This is a bit of a general advice question so bear with me here.  I have a 'creature' I have designed on a point and sop level (see attached--pics as well).  It is similar to a sea worm, its entire outer portions are undulating over time.  I did the entire animation set up on the point level.  To create a single mesh I converted the entire thing into a vdb at the end of the network, smoothed it, and then converted it back to polygons again.  Ive attached a base model without the head or tail assets for your perusal.

 

Now I have to set up a  shading and texturing workflow, and I was hoping you could point me in the right direction.    The art director is going to want to eventually have pretty precise control over the look of the creature so I am not sure procedural shaders are going to be enough.   The creature has skin that is changing over time--not drastically, but it is still changing, and the deformation along the edges is enough to make we worry a bit about the uvs.  Plus, if I want to make multiple iterations of the creature, animating differently across other curves, Ive essentially negated all the efforts I made in the first place to make this procedural if I do go the UV route for one hero asset!  --each vdb to polygon conversion will generate a new mesh every single time I make a change somewhere up above in my network..........  

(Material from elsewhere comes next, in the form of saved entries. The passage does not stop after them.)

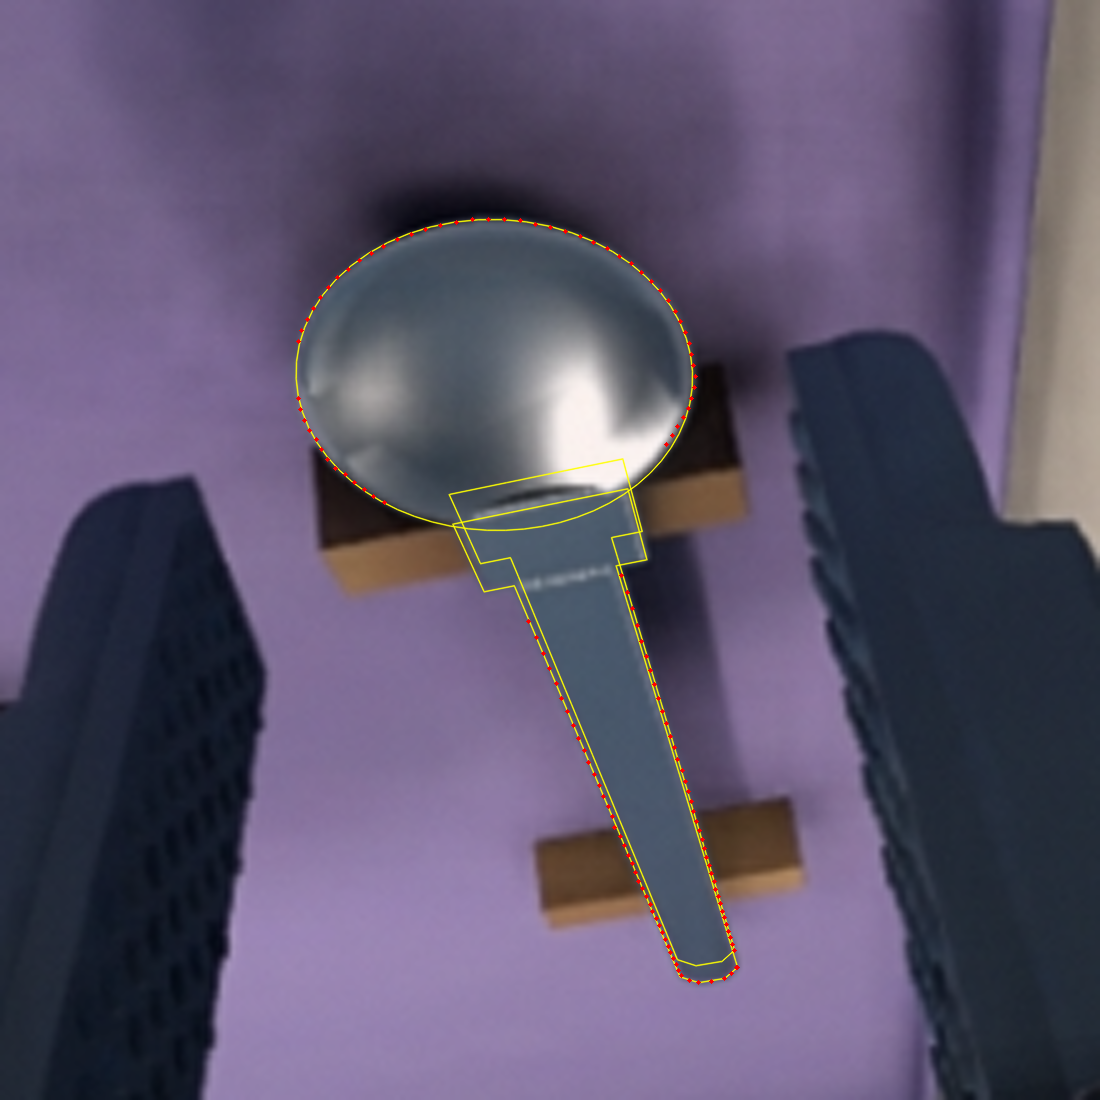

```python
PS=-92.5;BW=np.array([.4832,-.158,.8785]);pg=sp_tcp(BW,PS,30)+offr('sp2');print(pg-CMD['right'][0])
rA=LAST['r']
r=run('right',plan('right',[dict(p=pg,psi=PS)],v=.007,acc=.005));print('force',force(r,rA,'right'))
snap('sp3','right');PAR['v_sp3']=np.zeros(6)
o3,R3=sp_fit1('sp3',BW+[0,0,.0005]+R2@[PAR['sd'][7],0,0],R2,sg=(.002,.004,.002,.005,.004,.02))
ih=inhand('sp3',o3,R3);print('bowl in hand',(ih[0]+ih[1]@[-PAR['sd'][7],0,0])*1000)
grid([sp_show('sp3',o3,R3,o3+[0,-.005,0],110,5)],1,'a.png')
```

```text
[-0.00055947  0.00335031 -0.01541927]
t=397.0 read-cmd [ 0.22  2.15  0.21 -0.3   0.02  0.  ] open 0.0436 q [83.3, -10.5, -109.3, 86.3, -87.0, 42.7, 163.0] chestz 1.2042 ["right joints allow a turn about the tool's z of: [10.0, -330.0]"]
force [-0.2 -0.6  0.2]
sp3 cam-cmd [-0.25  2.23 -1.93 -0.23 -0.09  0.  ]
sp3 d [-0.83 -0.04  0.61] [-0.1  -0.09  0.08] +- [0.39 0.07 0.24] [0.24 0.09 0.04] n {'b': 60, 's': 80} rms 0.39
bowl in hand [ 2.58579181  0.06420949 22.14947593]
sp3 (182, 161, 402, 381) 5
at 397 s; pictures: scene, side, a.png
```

My question is this then, what would you do to texture this creature?   I understand this is a bit vague--and there are a lot of variables and questions I havent answered, but just drop of a hat, with a look at the model, would you go with procedural shaders, or does it make more sense to just lay out the UVs on a rest frame, and texture it traditionally?    

 

To make this more specific Ill create an arbitrary scenario.  Client looks at the creature and requests less undulation, and larger flaps.  Easy enough to adjust on the Houdini end if you look at the way I built it.  However, this means creature shape changes, and the mesh changes.  If the object was textured elsewhere with uvs, we have to redo the textures in Mari.  If we could somehow keep the textures in Houdini, this back and forth might be alleviated.

Okay, next step, creature gets approved, now they want six of the creatures, each with slightly different coloring and undulation speed, moving along a series of loosely related curves.  Easy enough to change the animations and make some subtle changes in shape because Houdini is awesome!  But then the texturing and shaders are the elephant in the room again.  

 

 

I hope this is not too vague, but Im just looking for general suggestions not complete solutions as I am a bit new to the shading and texturing in Houdini.    Its a bit interesting to me-- I like using Houdini VDbs, but usually because they are used for simulations procedural shaders are the best solution---that MIGHT not be the case here.   And if you think I might have to rethink my work flow too that is something I am by no means opposed to either.  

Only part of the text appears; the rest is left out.